C’est en l’état que le dossier est revenu devant le tribunal.
La Caisse demande au tribunal de débouter la société [14] de l’ensemble de ses demandes.
Les parties ont développé oralement leurs observations.
SUR CE
Madame [I], engagée à compter du 5 septembre 2007 en qualité de conseillère entreprises par la société [14], a déclaré une maladie professionnelle le 10 décembre 2021, produisant un certificat médical du 14 janvier 2022, qui mentionnait « burn out dans un contexte professionnel délétère depuis un an et demi. Anxiété majeure perte de poids très importante troubles du sommeil, péjoration de l’avenir, asthénie, ruminations anxieuses sur travail permanent ».
Après une enquête administrative, la [8] a transmis le dossier au [11] [Localité 17] [16] et, conformément à l’avis rendu, a notifié le 28 juillet 2022 2019 la prise en charge de la maladie déclarée par madame [I] au titre de la législation professionnelle.

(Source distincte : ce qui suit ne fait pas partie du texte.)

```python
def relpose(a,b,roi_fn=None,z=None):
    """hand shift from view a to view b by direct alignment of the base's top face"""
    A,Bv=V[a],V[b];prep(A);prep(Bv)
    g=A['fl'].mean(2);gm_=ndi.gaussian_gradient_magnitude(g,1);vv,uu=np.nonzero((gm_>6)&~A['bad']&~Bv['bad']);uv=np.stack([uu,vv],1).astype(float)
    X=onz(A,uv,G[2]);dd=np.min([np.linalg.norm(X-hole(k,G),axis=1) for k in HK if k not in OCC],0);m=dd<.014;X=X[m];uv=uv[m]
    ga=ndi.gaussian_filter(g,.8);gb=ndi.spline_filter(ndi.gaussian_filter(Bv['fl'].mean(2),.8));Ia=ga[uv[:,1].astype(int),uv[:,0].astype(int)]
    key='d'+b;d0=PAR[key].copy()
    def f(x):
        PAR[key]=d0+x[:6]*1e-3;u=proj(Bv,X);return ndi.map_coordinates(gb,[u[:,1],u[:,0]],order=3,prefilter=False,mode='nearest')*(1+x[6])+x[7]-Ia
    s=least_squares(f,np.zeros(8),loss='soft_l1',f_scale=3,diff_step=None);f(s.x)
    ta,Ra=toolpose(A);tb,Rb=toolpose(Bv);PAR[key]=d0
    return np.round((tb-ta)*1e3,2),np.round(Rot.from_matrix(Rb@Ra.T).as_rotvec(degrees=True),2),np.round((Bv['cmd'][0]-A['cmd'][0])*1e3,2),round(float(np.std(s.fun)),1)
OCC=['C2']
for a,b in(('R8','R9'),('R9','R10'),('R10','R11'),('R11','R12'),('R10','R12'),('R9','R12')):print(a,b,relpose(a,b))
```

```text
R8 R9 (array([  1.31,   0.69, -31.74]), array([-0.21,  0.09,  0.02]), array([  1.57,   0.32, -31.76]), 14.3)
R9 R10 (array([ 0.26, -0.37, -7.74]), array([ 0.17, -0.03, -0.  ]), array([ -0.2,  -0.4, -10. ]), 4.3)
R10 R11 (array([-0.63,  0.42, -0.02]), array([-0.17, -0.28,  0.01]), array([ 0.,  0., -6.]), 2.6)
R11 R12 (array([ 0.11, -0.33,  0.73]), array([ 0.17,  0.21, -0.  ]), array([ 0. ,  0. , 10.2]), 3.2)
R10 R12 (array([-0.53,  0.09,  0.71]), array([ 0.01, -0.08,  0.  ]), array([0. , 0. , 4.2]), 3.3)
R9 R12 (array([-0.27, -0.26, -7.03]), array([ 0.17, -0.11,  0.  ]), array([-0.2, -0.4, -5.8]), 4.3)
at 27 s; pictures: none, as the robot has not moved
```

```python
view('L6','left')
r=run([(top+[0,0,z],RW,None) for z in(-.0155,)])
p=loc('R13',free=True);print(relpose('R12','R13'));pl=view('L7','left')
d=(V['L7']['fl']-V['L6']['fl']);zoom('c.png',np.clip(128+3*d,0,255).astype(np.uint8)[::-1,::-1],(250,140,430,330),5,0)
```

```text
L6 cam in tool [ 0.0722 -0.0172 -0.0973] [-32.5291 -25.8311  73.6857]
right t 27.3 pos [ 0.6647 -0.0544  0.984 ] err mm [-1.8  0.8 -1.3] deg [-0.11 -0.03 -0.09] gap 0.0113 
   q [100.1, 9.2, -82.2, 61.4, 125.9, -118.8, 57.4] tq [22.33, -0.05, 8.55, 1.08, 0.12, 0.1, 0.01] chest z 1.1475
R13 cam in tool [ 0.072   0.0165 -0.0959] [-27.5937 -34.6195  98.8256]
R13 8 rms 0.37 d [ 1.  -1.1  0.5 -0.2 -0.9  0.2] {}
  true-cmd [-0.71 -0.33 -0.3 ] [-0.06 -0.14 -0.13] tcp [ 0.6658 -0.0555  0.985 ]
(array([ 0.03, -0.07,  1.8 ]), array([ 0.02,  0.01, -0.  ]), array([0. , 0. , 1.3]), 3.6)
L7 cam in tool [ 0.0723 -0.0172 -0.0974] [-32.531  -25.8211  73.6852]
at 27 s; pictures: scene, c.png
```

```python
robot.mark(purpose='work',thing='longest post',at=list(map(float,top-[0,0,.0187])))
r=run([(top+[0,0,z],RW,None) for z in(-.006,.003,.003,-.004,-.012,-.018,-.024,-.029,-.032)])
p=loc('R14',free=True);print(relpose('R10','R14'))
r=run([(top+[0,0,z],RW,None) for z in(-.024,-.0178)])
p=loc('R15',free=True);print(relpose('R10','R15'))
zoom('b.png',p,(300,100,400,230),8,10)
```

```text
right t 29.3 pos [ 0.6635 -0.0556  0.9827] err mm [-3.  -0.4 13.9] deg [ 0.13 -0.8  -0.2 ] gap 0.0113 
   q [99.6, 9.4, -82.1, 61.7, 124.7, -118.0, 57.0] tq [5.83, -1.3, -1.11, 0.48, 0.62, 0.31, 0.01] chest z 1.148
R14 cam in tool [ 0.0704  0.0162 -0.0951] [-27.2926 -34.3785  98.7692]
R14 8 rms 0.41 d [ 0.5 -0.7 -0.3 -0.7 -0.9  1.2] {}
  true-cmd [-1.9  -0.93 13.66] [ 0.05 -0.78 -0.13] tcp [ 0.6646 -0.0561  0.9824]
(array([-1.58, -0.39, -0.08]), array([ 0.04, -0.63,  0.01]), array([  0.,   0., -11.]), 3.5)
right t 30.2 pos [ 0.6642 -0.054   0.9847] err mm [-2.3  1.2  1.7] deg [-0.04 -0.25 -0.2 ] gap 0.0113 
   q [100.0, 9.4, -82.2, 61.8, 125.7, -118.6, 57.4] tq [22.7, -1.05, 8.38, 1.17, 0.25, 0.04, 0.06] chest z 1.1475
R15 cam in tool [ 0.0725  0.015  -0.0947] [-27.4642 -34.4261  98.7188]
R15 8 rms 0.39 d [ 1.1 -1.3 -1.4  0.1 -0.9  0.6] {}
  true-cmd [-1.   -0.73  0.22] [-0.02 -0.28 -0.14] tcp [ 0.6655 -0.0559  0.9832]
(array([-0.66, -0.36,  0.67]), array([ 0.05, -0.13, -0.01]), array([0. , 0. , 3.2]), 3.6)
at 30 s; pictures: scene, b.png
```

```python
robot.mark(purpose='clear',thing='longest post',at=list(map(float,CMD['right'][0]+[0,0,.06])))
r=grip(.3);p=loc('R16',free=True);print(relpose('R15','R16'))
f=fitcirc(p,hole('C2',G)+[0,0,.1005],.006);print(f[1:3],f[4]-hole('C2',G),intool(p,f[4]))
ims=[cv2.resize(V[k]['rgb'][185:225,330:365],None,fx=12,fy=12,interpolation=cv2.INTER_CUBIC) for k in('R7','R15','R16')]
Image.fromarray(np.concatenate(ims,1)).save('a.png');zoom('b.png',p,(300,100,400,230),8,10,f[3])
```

La société [14] a contesté cette décision devant la commission de recours amiable, puis à défaut de décision a saisi le tribunal judiciaire de céans.
Par jugement avant dire droit du 3 octobre 2024 le tribunal a saisi un second [9], en l’espèce celui de la région Nouvelle Aquitaine, qui s’est prononcé en faveur de la reconnaissance d’un lien de causalité entre la pathologie de la requérante et son activité professionnelle.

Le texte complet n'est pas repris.